Мои пальцы поглаживают обнаженную кожу на ложбинке у горла перед тем, как скользнуть к верхушке ее груди. Мне так сильно хочется прикасаться к ней. Я изнываю от боли — так сильно мне хочется позволить своим рукам опуститься по этому скользкому склону к ее твердым как камешки соскам, которые выделяются через ткань ее зеленой, шелковой блузки. У нее перехватывает дыхание, от чего грудь ее вздымается, и готов поклясться, она тянется ею ко мне, изнывая от того же самого желания.

— Наклонитесь, дамы. Позвольте ее запаху окружить вас. Не бойтесь использовать все ваши чувства. Скажите ей, как приятно к ней прикасаться. Как восхитительно вы себя ощущаете, касаясь ее.

Все они подчиняются. Я знал, что они так и сделают. Мы уже на третьей неделе, и женщины умирают, как хотят физического контакта. Дело в том, что, хотите — верьте, хотите — нет, женщины являются более сексуально раскованным полом. В то время как мужчины проявляют себя более активно в своих желаниях и становятся твердыми, если у них между ногами хлестнет сильный ветер, женщины могут возбудиться чуть ли не от чего угодно.
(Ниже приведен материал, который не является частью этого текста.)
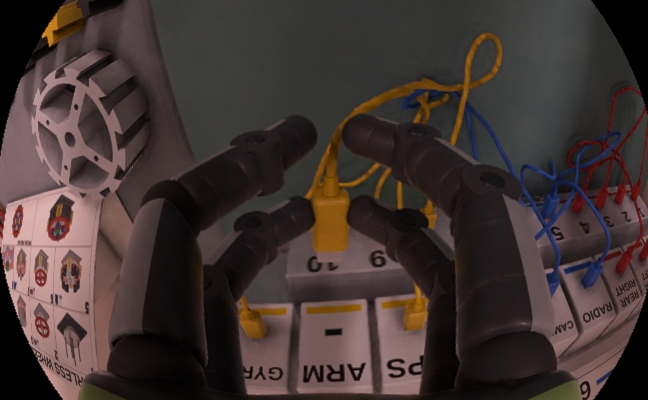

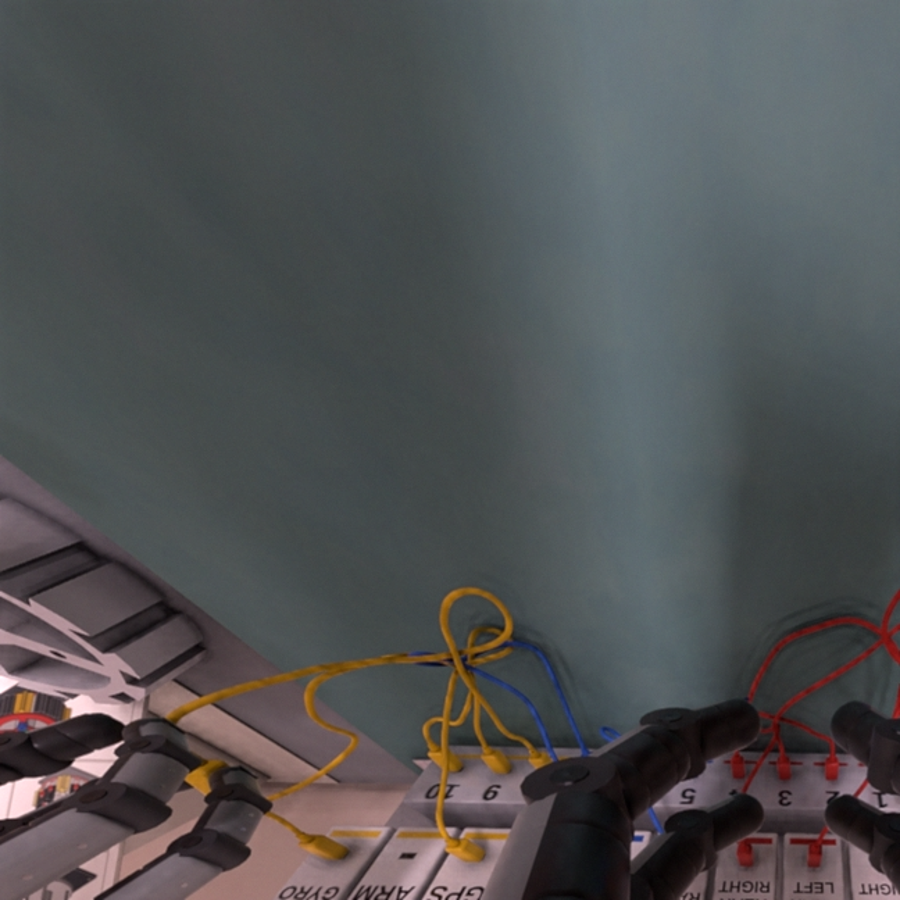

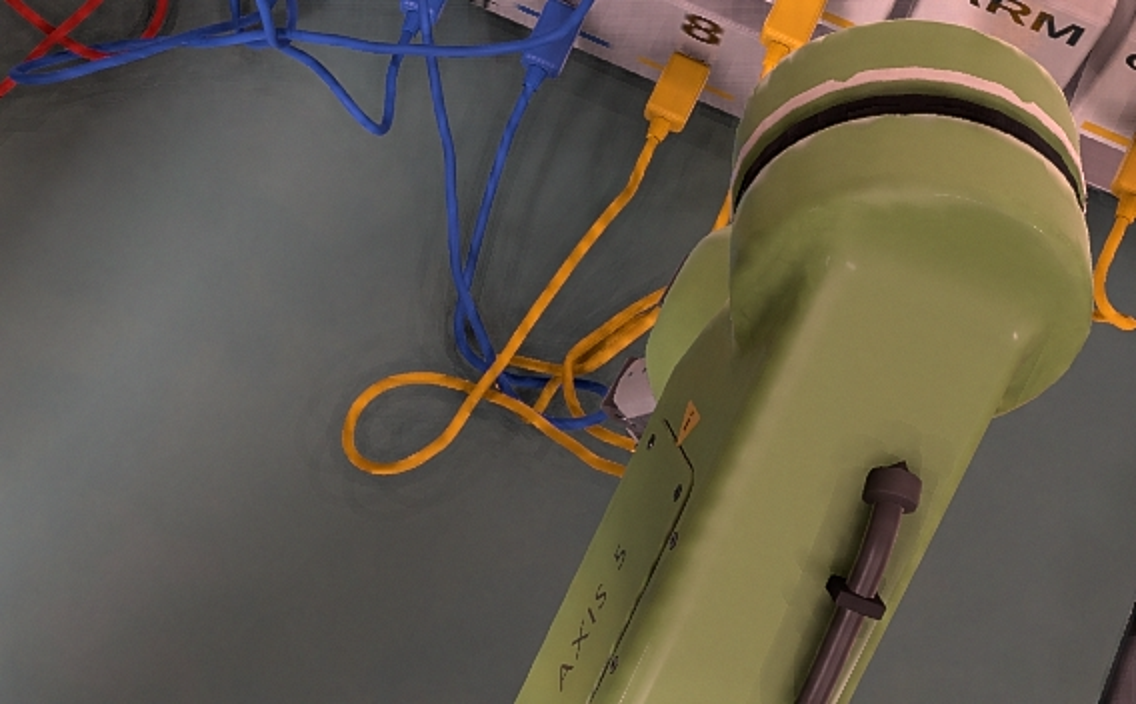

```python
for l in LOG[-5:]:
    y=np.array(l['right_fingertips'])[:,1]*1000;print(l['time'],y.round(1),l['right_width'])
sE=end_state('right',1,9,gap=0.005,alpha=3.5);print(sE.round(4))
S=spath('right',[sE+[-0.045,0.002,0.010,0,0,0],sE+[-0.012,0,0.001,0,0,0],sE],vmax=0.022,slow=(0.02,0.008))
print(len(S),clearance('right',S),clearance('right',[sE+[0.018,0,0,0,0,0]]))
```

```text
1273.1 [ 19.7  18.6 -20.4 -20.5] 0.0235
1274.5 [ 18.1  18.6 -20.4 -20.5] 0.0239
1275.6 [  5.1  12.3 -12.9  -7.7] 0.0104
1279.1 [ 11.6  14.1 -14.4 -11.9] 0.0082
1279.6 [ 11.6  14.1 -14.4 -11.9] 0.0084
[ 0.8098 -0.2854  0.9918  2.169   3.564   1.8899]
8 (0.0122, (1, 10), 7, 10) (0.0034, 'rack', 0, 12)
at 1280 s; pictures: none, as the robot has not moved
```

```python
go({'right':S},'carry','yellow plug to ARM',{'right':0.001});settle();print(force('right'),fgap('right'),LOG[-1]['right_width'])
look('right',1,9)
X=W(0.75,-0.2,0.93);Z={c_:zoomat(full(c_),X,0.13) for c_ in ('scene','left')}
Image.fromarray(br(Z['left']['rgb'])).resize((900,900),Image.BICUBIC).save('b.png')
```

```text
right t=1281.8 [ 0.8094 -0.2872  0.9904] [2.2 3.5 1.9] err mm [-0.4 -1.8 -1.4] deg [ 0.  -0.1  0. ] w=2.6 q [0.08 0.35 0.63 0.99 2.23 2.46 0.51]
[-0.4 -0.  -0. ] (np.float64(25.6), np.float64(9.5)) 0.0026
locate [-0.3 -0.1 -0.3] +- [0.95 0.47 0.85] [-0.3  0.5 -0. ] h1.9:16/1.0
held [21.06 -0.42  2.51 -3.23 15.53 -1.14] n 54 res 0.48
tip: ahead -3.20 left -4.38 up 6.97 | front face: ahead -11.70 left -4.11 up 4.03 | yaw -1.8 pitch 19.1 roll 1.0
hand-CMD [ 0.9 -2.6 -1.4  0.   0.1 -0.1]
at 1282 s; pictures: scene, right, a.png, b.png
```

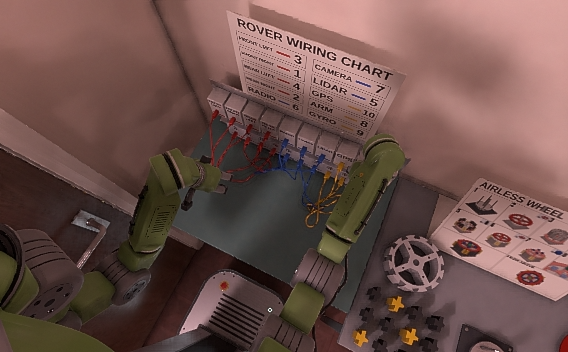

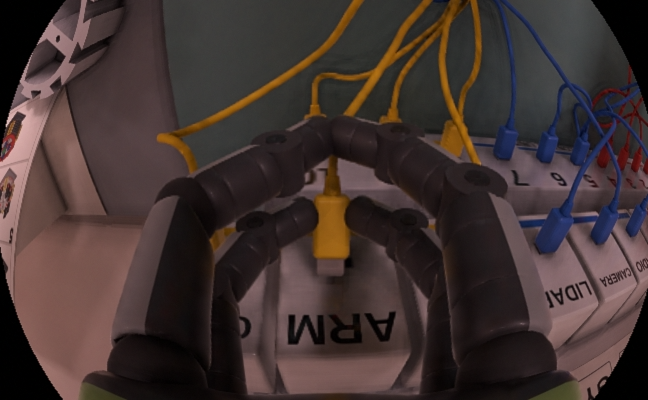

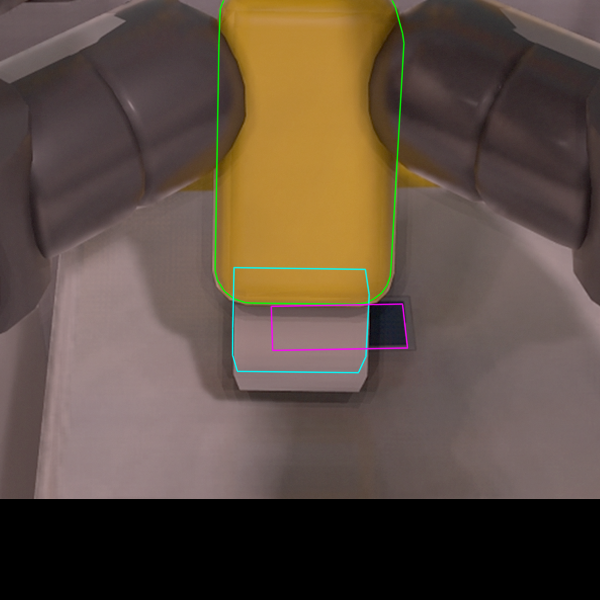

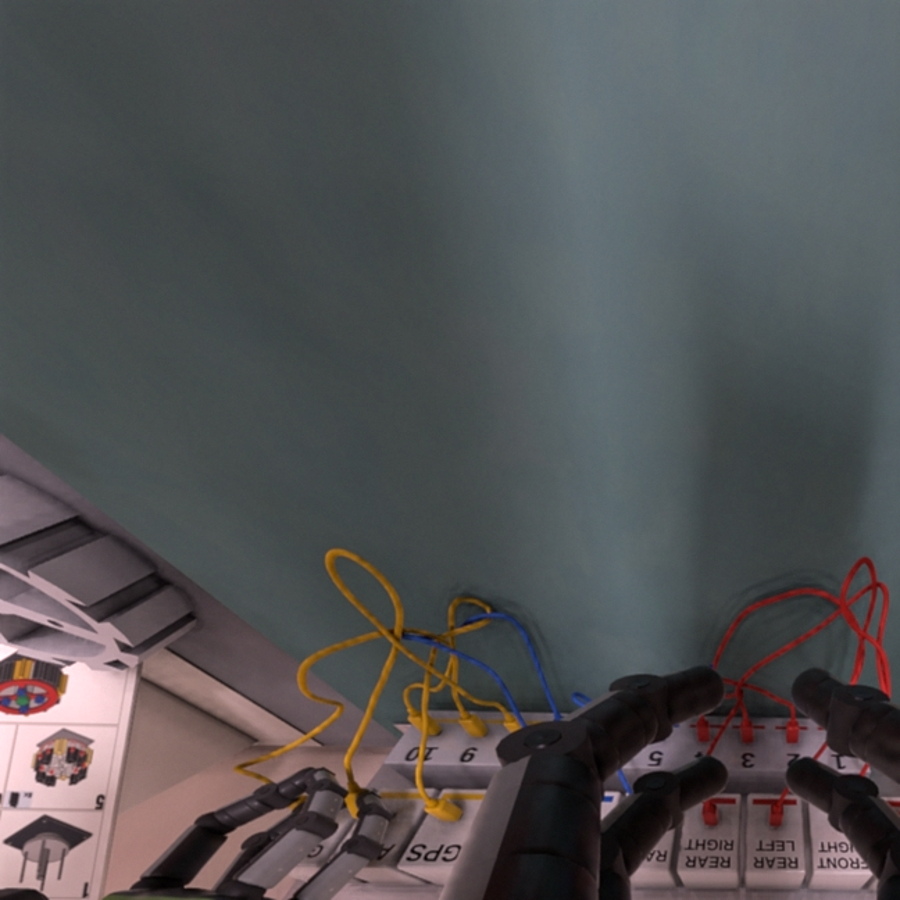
Порно с геями, грязные разговоры, нежные ласки, простое тлеющее желание... все это может завести их. До тех пор, пока женщина эмоционально открыта так же, как и ее ноги. Но это уже совершенно другой урок. На обучение женщины всем способам привлечения и соблазнения уйдет больше, чем шесть недель. Черт, мне потребуется шесть месяцев.

— Вы чувствуете это? То, как бьется ее сердце, когда вы касаетесь ее груди? Какой влажной становится ее кожа, когда вы проводите по ней? Это возбуждение. Она завелась. Мои поздравления. Вы заставили честную, замужнюю женщину жаждать ваших прикосновений.